Technically, Shitwad and I still lived at home. We shared a room that Dad had built for us over the garage. We had our own entrance and could come and go as we pleased. Sometimes we went for days without seeing our parents. We had an older sister, Lisa, who had moved to Pittsburgh and then never wrote. We hadn’t heard much from her in three years, except on the occasions when Mom would call and catch her at home, and Lisa would seem so surprised that she would ask if she could call back in a few minutes. Mom would put the receiver down and wait, minutes, an hour, two hours. Then she’d call back and leave a message on Lisa’s machine.
Pittsburgh: we’d been there for Pirates’ games. It’s a city of dark air and dark rivers, underpasses, bridges, tunnels. The houses lean forward over cliffs, casting shadows on the gritty avenues. The factory buildings rise like tired mourners. Downtown the glass reflects the sun and the rest of the city. It’s Iron City. They have their own beer, they have the Steelers, the Penguins, the Pirates. They have Lisa. We miss her.
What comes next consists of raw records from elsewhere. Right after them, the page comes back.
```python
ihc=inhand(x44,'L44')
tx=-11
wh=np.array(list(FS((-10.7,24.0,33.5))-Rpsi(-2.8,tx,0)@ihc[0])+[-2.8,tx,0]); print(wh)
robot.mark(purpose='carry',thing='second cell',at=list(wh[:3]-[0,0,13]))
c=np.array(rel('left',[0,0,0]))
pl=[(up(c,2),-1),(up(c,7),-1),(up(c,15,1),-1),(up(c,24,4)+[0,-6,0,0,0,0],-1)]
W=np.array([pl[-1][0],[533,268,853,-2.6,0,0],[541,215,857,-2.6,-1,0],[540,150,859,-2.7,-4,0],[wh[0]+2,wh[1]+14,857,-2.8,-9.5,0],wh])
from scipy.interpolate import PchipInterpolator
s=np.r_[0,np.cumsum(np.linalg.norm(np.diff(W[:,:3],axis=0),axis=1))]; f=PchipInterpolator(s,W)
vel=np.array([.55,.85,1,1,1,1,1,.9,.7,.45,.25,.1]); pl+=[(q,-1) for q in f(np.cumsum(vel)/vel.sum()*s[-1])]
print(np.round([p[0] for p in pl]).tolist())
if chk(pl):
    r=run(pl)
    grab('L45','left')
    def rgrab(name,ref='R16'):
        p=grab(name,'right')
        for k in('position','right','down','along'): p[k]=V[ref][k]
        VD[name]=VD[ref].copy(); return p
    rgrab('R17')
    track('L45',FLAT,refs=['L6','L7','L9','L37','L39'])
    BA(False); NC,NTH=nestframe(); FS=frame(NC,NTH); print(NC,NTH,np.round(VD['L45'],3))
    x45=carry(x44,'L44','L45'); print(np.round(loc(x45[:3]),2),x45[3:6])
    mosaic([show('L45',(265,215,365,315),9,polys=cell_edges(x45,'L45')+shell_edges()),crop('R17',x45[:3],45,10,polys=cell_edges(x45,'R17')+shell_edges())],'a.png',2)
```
Gettysburg, the Liberty Bell, Amish Country, the Zippo Factory in Bradford, Hollidaysburg (birthplace of the Slinky), Indian Caverns, Nittany Caverns, our parents have taken us to the sights. We’ve met the Amish, petted their horses, we’ve been to Hershey Park, the Johnstown Flood Museum. A guy from Lancaster told us the Amish, at night, plow their fields with gas-powered tractors, that they wear Air Jordans, that they have electric lights in their homes, record players, karaoke machines, mirror balls.
We were out hunting for golf balls; our birthdays were in September, the course would be getting ready to close by then, and we still needed about ten dollars worth of balls in order to pay the stripper.
In the woods we found beer cans, newspapers, scorecards, empty cigarette packs. The golfers were dumping their junk at the edges of the fairways. It pissed us off, but we didn’t pick anything up.
We came upon a pile of bear shit, huge and pulpy, and we could see, buried partially inside, a golf ball, like an egg in some sloppy overturned nest. I found a tree branch, used it to pick the ball out of the pile.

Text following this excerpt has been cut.